Estimation of a quantile upper bound by Wilks’ method

We consider a random variable X of dimension 1 and the unknown x_{\alpha} level quantile of its distribution (\alpha \in [0, 1]). We seek to evaluate an upper bound of x_{\alpha} with a confidence greater or equal to \beta, using a given order statistics.

Let (X_1, \dots, X_\sampleSize) be some independent copies of X. Let X_{(k)} be the k -th order statistics of (X_1, \dots, X_\sampleSize) which means that X_{(k)} is the k -th maximum of (X_1, \dots, X_\sampleSize) for 1 \leq k \leq \sampleSize. For example, X_{(1)} = \min (X_1, \dots, X_\sampleSize) is the minimum and X_{(\sampleSize)} = \max (X_1, \dots, X_\sampleSize) is the maximum. We have:

X_{(1)} \leq X_{(2)} \leq \dots \leq X_{(\sampleSize)}

Smallest rank for an upper bound to the quantile

Let (x_1, \dots, x_\sampleSize) be an i.i.d. sample of size \sampleSize of the random variable X. Given a quantile level \alpha \in [0,1], a confidence level \beta \in [0,1], and a sample size \sampleSize, we seek the smallest rank k \in \llbracket 1, \sampleSize \rrbracket such that:

(1)\Prob{x_{\alpha} \leq X_{(k)}} \geq \beta

The probability density and cumulative distribution functions of the order statistics X_{(k)} are:

(2)F_{X_{(k)}}(x) & = \sum_{i=k}^{\sampleSize} \binom{\sampleSize}{i}\left(F(x)
\right)^i \left(1-F(x)
\right)^{\sampleSize-i} \\
p_{X_{(k)}}(x) & = (\sampleSize-k+1)\binom{\sampleSize}{k-1}\left(F(x)\right)^{k-1}
\left(1-F(x)
\right)^{\sampleSize-k} p(x)

We notice that F_{X_{(k)}}(x) = \overline{F}_{(\sampleSize,F(x))}(k-1) where F_{(\sampleSize,F(x))} is the cumulated distribution function of the Binomial distribution \cB(\sampleSize,F(x)) and \overline{F}_{(\sampleSize,F(x))}(k) = 1 - F_{(\sampleSize,F(x))}(k) is the complementary cumulated distribution fonction (also named survival function in dimension 1). Therefore:

F_{X_{(k)}}(x_{\alpha}) = \sum_{i=k}^{\sampleSize} \binom{\sampleSize}{i} \alpha^i (1-\alpha)^{\sampleSize-i}
= \overline{F}_{(\sampleSize,\alpha)}(k-1)

and equation (1) implies:

(3)1-F_{X_{(k)}}(x_{\alpha})\geq \beta

This implies:

F_{\sampleSize, \alpha}(k-1)\geq \beta

The smallest rank k_{sol} such that the previous equation is satisfied is:

k_{sol} & = \min \{ k \in \llbracket 1, n \rrbracket \, | \, F_{\sampleSize, \alpha}(k-1)\geq \beta \}\\
        & = 1 +  \min \{ k \in \llbracket 1, n\rrbracket \, | \, F_{\sampleSize, \alpha}(k)\geq \beta \}

An upper bound of x_{\alpha} is estimated by the value of X_{(k_{sol})} on the sample (x_1, \dots, x_\sampleSize).

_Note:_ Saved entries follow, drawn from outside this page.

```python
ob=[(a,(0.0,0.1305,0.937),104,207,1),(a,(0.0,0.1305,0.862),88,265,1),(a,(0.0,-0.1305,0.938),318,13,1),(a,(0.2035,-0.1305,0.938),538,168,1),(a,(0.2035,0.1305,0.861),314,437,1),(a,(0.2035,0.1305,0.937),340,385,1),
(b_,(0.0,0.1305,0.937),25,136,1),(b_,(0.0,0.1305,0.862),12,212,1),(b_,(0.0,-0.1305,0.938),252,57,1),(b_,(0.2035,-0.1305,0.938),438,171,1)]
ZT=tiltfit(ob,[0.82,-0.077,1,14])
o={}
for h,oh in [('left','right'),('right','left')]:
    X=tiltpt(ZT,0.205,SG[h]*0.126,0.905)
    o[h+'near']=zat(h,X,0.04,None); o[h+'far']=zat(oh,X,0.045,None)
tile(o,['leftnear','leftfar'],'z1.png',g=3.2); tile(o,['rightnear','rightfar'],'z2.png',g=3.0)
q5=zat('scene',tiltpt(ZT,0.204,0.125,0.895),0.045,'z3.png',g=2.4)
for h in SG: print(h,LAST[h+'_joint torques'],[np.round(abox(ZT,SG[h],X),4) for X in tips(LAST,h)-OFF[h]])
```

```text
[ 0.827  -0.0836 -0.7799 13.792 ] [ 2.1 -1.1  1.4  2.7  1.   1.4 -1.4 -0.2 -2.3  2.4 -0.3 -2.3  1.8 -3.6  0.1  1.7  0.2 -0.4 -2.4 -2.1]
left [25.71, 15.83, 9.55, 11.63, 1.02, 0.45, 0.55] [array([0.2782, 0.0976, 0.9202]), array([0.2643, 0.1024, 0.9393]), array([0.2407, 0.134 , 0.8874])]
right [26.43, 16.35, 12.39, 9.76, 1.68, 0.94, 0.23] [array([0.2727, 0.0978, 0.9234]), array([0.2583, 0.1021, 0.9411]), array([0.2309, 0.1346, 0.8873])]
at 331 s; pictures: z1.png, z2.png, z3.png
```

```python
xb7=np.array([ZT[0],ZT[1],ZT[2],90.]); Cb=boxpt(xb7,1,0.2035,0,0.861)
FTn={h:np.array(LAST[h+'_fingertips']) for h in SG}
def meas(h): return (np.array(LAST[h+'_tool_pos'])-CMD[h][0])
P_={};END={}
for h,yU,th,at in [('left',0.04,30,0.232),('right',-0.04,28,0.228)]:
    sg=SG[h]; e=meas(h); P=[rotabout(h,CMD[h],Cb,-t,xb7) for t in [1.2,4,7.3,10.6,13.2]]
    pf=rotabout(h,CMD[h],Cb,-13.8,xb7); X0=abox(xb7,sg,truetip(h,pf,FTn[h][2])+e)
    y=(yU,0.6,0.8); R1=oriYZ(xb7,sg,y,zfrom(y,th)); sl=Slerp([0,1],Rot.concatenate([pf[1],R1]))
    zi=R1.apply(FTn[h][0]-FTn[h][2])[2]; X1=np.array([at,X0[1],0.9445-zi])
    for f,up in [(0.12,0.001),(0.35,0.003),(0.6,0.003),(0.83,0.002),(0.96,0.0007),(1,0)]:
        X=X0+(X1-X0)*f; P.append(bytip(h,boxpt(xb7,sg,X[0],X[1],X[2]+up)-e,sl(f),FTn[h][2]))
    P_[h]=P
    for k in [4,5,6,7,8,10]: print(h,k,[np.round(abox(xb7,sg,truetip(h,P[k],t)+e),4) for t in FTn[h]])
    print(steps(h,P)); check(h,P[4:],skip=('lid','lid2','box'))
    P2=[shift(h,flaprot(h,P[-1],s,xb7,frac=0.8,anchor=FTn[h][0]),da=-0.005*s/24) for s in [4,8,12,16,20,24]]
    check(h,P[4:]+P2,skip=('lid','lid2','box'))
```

Minimum sample size for an upper bound to the quantile

Given \alpha, \beta, and k, we seek for the smallest sample size \sampleSize such that the equation (1) is satisfied. In order to do so, we solve the equation (3) with respect to the sample size \sampleSize.

Once the smallest size \sampleSize has been estimated, a sample of size \sampleSize can be generated from X and an upper bound of x_{\alpha} is estimated using x_{(\sampleSize-i)} i.e. the \sampleSize - i-th observation in the ordered sample (x_{(1)}, \dots, x_{(\sampleSize)}).